Sin embargo, aquí se nota cuando habla de un tema ya canonizado. Al referirse al arte que era contemporáneo en las décadas de 1910, 1920, 1930, etc., es indulgente y equilibrado, valioso en su reflexión. Es decir, con un toque de humor y un excelente manejo de la anécdota, no deja de recordarnos que los más anarquistas entre los artistas respetaban ciertos convencionalismos (es decir, además del de seguir esa tendencia ideológica); que una discusión sobre boñiga (así escribe él) y orinales permitió que La Fuente de Duchamp llegará hasta donde llegó; que eso haya sido una paradoja (“el artista que acabó aburriéndose del arte resultó ser a la larga más influyente que Picasso”); que (Bürger dixit) la recuperación neovanguardista fue “más neo que dadá” (ja, ja, ja). En fin. Por eso, y por olvidarse de analizar algunas vertientes artísticas más allá del entorno preestablecido, el libro sirve como material de consulta. Amigos estudiantes de historia del arte del siglo XX, pueden iniciar por aquí, hay poca teoría.

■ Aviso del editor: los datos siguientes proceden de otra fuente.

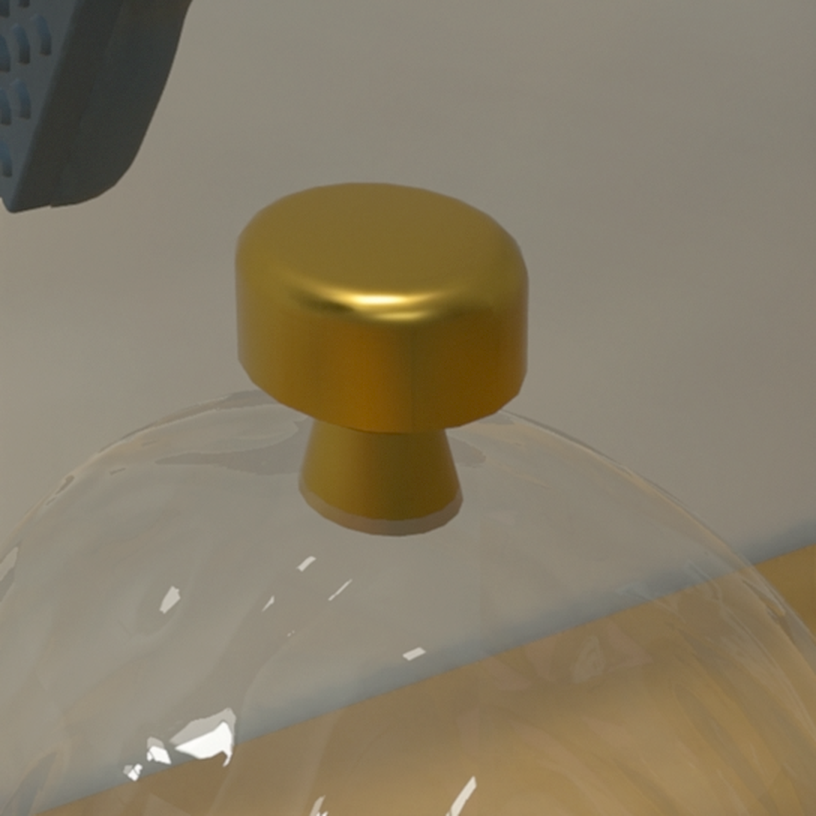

Capítulo aparte merecen sus menciones sobre Debord, la recuperación de Isidore Isou, la manera como mide el efecto de Howl entre tanta gente, el análisis del aburrimiento como “el más grave daño colateral producido por la modernidad”. Todo ello con la intención, no hay que olvidarlo de  decirnos que mientras la utopía política desapareció, la estética domina el orbe con una vulgaridad impune. Qué cosa que Roger Shattuck y el ya mencionado Peter Bürger hayan tratado de resolver el asunto, que no hayan pontificado y que, lo mejor, no hayan tratado de cerrar cada brecha que abrían. Bueno, Bürger pontificó y perdió, pero no era tan divertido haciéndolo.

Hay algo en lo que me sentí aludido, lo cual le da un impulso histórico a mi eterna repetición en esferapublica:

“Pero las demandas que hacía la AWC, Women in the Arts o la Black Emergency Coalición, iban encaminadas en la dirección errónea. No se proponían eliminar los prejuicios, sino reclamar, como si fuera un derecho para todo aquel que se sintiera oprimido, marginado o minusvalorado, un espacio en los museos. Más que demandar igualdad de oportunidades, demandaban poder: salas de exposición, cuotas en las juntas administrativas, influencia en las políticas culturales.”

Potente reflejo. Somos tantos quienes nos miramos allí. ¡Abandonemos los museos!